Co-ops have a tough time financing FTTH builds, but funding is available for smart grids. The Rural Utilities Service can make 25-year loans for fiber used in smart grids. The National Rural Utilities Cooperative Finance Corporation (CFC) and Cobank may be able to lend money where RUS can’t, according to Jonathan Claffey, policy adviser in the RUS electric program. He noted that joint financing with these agencies is possible because “RUS has longstanding mortgage agreements with them.” Chambers and Claffey both noted that co-ops can partner, but that ideally, co-ops, rather than their telco or municipal partners, should own the fiber.


New Technology from Fiber Connect Exhibitors

Smaller, lighter, less expensive – fiber networks have never been easier to deploy or to justify. Here are some examples of how the industry makes it possible.

 

As bandwidth needs increase, fiber and the systems for distributing it in inside and outside plant get physically smaller. They also become less expensive to deploy, even as fiber counts increase.
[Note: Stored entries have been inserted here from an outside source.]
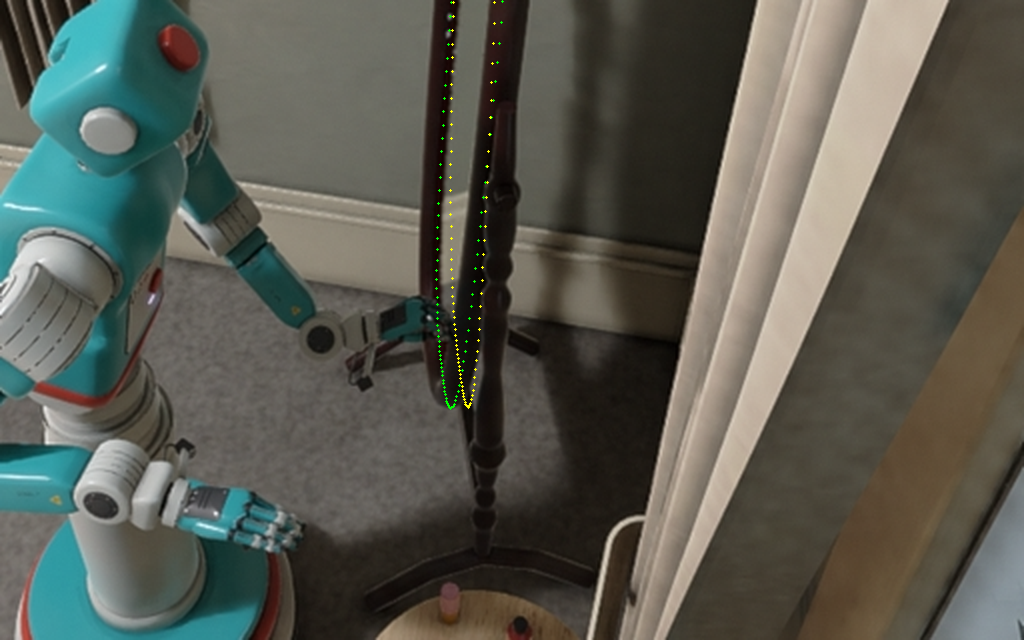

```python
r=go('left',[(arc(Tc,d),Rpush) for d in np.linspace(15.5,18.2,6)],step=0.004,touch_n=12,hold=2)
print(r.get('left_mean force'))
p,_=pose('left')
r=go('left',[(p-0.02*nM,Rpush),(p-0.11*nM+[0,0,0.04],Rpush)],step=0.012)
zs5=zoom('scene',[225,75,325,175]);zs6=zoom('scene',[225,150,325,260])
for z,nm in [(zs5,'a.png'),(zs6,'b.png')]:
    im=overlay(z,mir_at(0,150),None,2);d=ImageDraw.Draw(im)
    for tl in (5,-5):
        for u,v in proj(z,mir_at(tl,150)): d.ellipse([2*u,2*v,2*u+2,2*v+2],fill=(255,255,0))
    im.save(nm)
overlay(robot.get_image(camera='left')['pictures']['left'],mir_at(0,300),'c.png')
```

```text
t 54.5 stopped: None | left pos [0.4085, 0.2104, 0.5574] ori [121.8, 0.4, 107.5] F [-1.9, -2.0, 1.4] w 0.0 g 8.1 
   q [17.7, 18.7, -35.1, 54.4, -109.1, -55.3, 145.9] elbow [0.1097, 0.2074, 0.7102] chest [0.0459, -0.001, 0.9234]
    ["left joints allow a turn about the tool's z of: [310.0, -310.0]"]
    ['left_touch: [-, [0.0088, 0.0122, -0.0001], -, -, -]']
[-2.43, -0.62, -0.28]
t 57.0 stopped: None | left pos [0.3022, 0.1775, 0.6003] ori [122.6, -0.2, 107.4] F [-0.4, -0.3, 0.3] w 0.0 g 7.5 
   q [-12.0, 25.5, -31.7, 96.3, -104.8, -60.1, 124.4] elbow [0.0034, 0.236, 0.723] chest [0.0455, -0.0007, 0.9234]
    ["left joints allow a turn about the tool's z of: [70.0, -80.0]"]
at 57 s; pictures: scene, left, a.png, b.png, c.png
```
Clearfield, Corning, Preformed Line Products, OFS and others showed refinements of smaller hubs and splitter and drop enclosures that take advantage of ever-thinner fiber cables. For buried as well as aerial fiber, Emtelle QWKlink (part of the QWKconnect line) has 1.1mm fiber preconnectorized with SC and LC connectors for small ducts – even microducts. The fiber is sold in 25-meter increments up to 500 meters long. This approach allows connecting fiber without splicing from the street to customers’ homes.
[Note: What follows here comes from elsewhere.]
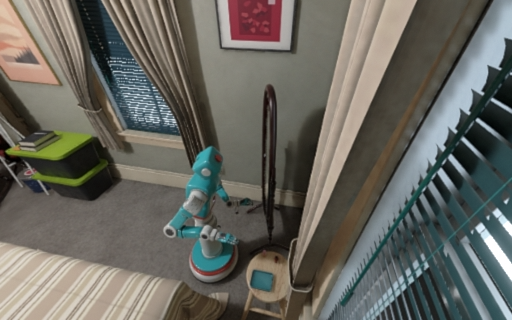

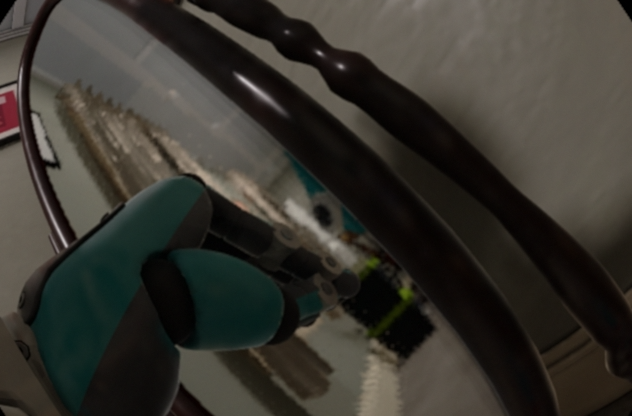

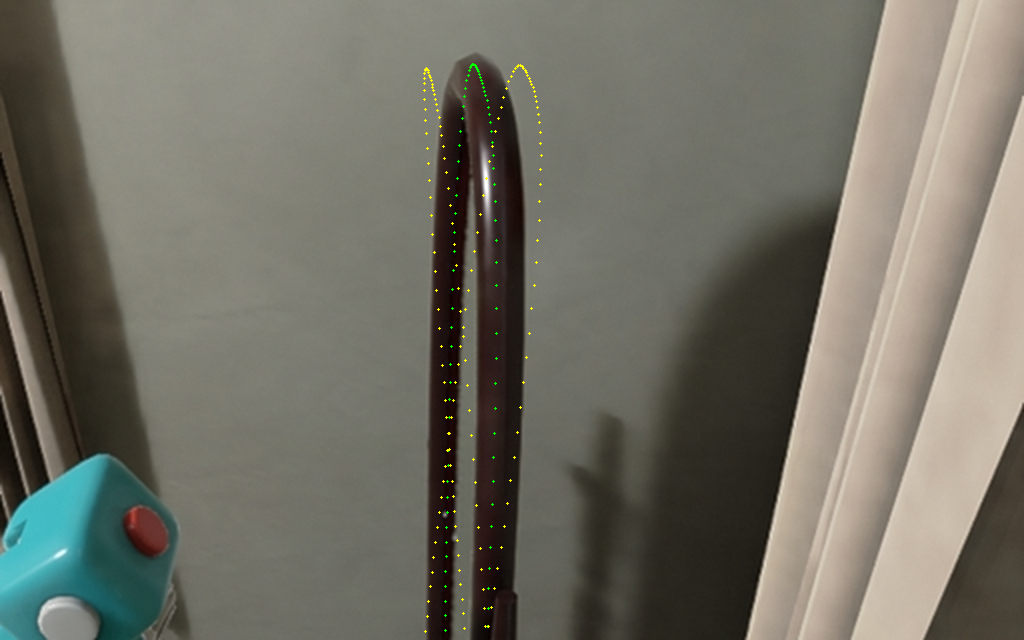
Ditching equipment is getting smaller as well. Ditch Witch introduced a new, inexpensive walk-behind trenching machine, joining Trench’n Edge, which exhibited its similar machine at the Broadband Communities Summit. These tools make it easier for small communities and property owners to deploy and maintain fiber systems.
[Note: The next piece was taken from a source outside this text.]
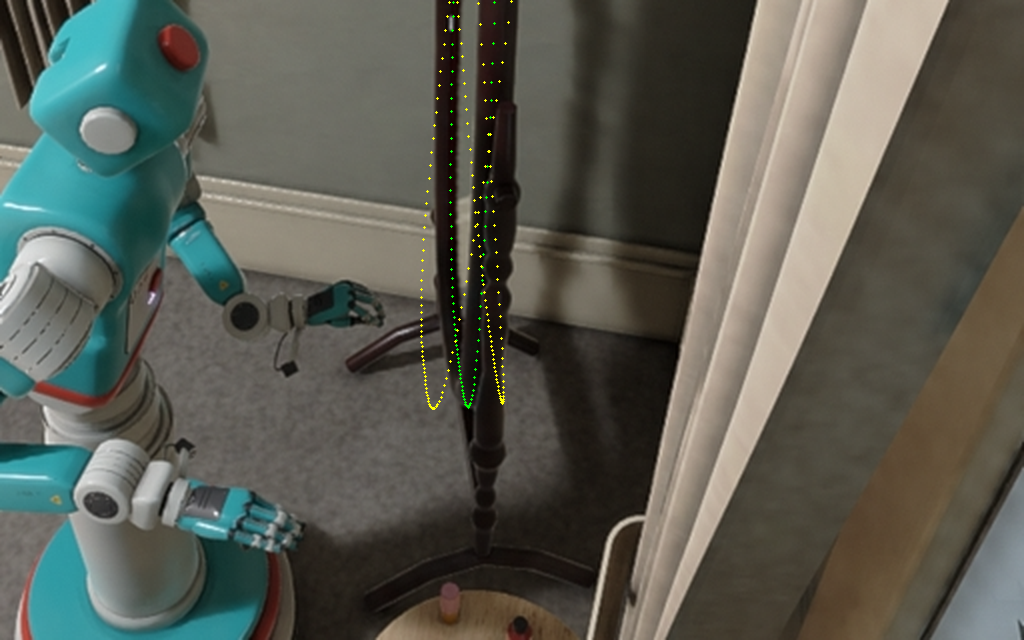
Corning’s compact, pole-mounted, OptiTect MC series local convergence cabinet is designed to handle the first level of splitters from the central office to customers. It includes pass-throughs for easy handling of unsplit fiber for wireless towers or heavy business users.
 
 
Corning’s FlexNAP now accommodates preterminated RPX ribbon cable for connecting the last jump from pole to premises (the fiber loop in the picture). Like many recently introduced products, this allows the same basic fiber building blocks to handle distributed and centralized splits and home-run fiber. It makes splices unnecessary even when a local distribution cabinet or hub is in the mix.
 
 
3M added to its line of simple connector tools with its Crimplok+ activation tool for fast field termination of 250 and 900 µm single-mode fiber without a splice, gel or adhesive, using SC/APPC connectors. These connectors use a metallic element that mechanically locks the fiber strand to the termination. The little plastic cap (see inset) sets exactly the right protrusion length for the fiber inside the connector. The protrusion is then polished with the orbital mechanism shown at upper left. One turn of the crank does the job. The tool comes stand-alone or packaged with a 60-pack of connectors.